Дверца в канализацию - страница 2



Она кивнула – рожки качнулись вместе с кудрями – и вдруг протянула мне руку:

– Мадам Кавелье.

И я, не сводя с нее глаз, протянула свою:

– Эрика Гибсон.

Наверное, следует опять отвлечься. И сказать пару слов о моем имени. Ещё в первые школьные дни кто-то (ладно, я прекрасно помню, что этот вопрос задала Джил, которая с самого начала меня невзлюбила) спросил маленькую Эрику, почему у меня имя, как у принца из сказки. Ее родители мальчика хотели, что ли? Ха-ха-ха, какая чудесная шутка и все такое. А у меня в то время и волосы были короткими, даже не закрывали уши – это сейчас я их отрастила до пояса. Поэтому шутка получилась обидная. И я не придумала ничего лучше, кроме как отвернуться, сделав вид, что чихать я на всех хотела.

И вот пришло время открыть истину.

Мои родители не хотели мальчика.

Они в принципе не то чтобы хотели ребенка – так мне сказала папина бабушка, ужасно меня этим задев, конечно же. Маме исполнилось девятнадцать лет через три недели после моего рождения, в начале апреля. А папе – в январе, за два с половиной месяца до него. Мама училась на журналистку, ну, пока училась. А папа в момент моего появления на свет вообще находился в соседнем городе, потому что поступил на первый курс престижного медицинского университета. И, уехав летом, вернулся только на Рождество. Тогда же ему мама все и рассказала.

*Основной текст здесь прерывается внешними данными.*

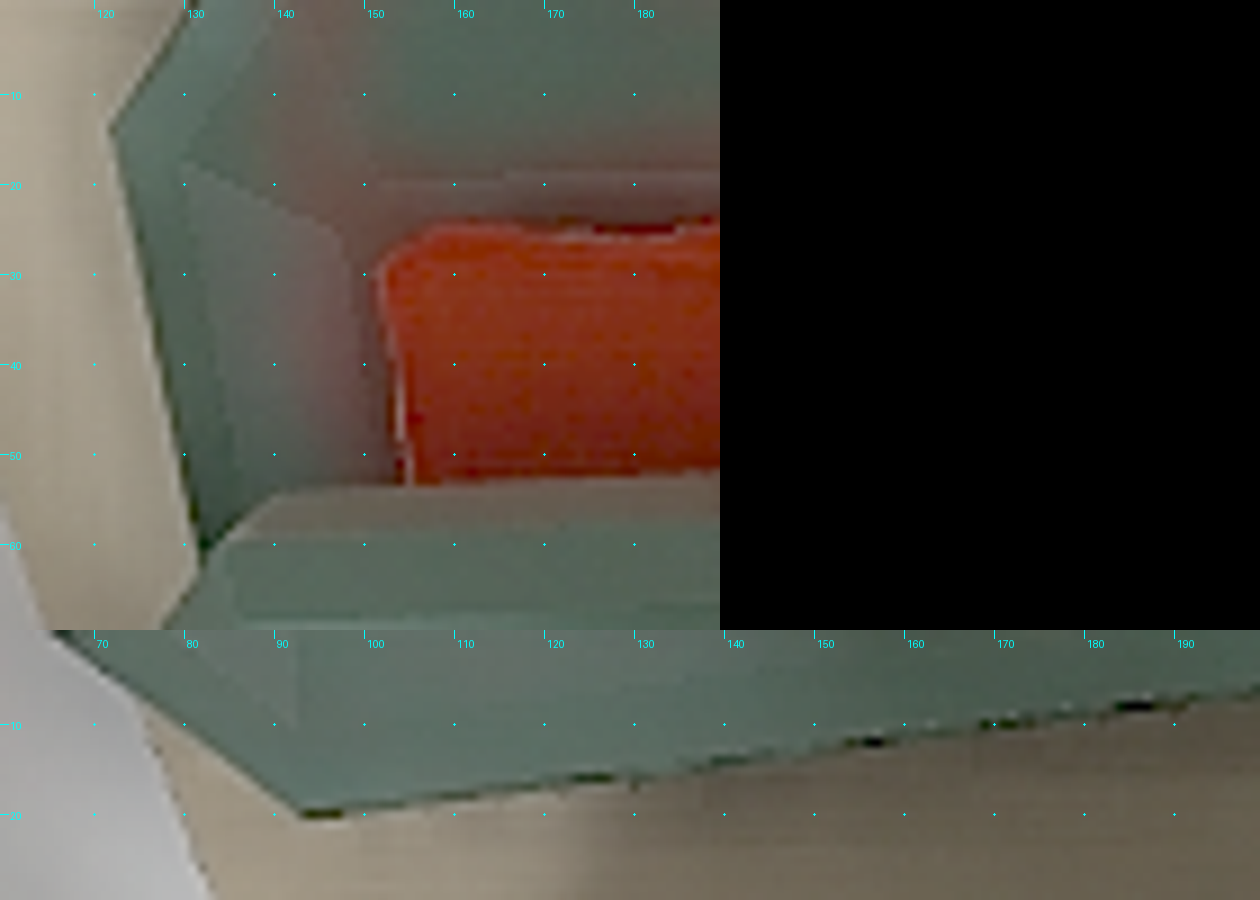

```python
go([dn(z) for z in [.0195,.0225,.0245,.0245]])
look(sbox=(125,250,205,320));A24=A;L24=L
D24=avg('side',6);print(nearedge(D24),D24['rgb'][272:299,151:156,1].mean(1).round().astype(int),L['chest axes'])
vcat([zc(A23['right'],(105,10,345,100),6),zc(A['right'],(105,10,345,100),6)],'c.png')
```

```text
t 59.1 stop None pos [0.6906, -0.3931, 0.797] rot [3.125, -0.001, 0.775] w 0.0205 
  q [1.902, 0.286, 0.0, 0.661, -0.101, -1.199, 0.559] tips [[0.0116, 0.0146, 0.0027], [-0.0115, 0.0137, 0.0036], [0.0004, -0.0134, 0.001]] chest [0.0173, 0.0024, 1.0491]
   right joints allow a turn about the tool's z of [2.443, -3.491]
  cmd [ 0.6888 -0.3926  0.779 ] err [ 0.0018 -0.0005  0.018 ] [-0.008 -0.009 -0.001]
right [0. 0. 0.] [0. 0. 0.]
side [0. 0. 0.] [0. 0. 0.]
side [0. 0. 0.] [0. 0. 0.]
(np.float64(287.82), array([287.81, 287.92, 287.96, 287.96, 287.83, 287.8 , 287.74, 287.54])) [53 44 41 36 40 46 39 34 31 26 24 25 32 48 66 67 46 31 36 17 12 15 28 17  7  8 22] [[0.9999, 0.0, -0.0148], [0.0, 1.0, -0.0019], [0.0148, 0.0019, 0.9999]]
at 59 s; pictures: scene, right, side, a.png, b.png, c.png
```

Иногда я чувствую себя виноватой.

Это ведь мои родители, и вместо того, чтобы немного подождать, я захотела родиться так рано. И одним своим появлением забрала столько перспектив.

И вообще Эрика – это такое растение. Как вереск. И цветет оно аж до Рождества. Мама так рассказывала. Сама я с ним никогда не встречалась. Или встречалась, но не знала, что передо мной именно оно. В детстве я всем говорила, что, когда вырасту и заработаю много денег, куплю себе маленький дом где-нибудь в провинции, рядом со Средиземным морем, и будет у меня там эриковый (во всех смыслах) сад.

Но мне уже одиннадцать, а я до сих пор без приключений не научилась добираться до дому.

А тогда мы с мадам Кавелье обменялись рукопожатиями, и из «незнакомых людей» сразу поменяли статус на пока что не друзей, но уже приятелей. Я спросила:

– А вы как здесь оказались?

Мадам Кавелье пожала плечами и ответила:

– Я шла за продуктами, пока не увидела, что сверху летит нечто прекрасное.

– И снег, – заметила я.

– И снег, – согласилась она.

– А почему вы шли именно здесь? Сверху, вроде бы, нет пробок. У нас в принципе пустынный райончик. Глушь, одним словом.

Мадам Кавелье склонила голову набок, точно какая-нибудь диковинная птичка.

– Я собираюсь подняться наверх сейчас. Именно для этого мне нужен платок.

Я все никак не могла понять, к чему она ведет. Но мне правда этого хотелось. Несколько мгновений я молчала, шестеренки в голове крутились медленно и со скрипом (кажется, этот скрип слышала даже мадам Кавелье). И их хватило только вот на что:

– Вы живете здесь?

– Верно, – она улыбнулась мне, как довольная ребенком мамочка (моя мама тоже иногда так улыбается), и даже изящные брови приподняла. – Но не совсем. Рядом. Слушай, Эрика Гибсон, давай сделаем вот как. Я покажу тебе, как отсюда выбраться, и, если тебе станет вдруг совсем любопытно, ты будешь знать, как попасть сюда и найти меня.

– А это точно безопасно? – уточнила я на всякий случай.

– Дверца, к которой я тебя веду? – мы наконец-то сдвинулись с места, и солнце осталось позади. Мадам Кавелье тут же включила фонарик и стала подсвечивать каменные плитки, по которым мы шли, но я все равно двигалась очень медленно. – Конечно, безопасно. А если ты про жизнь в канализации, то, как видишь, жить можно. Приходится, конечно, привыкать – но это далеко не самое плохое, что может приключиться.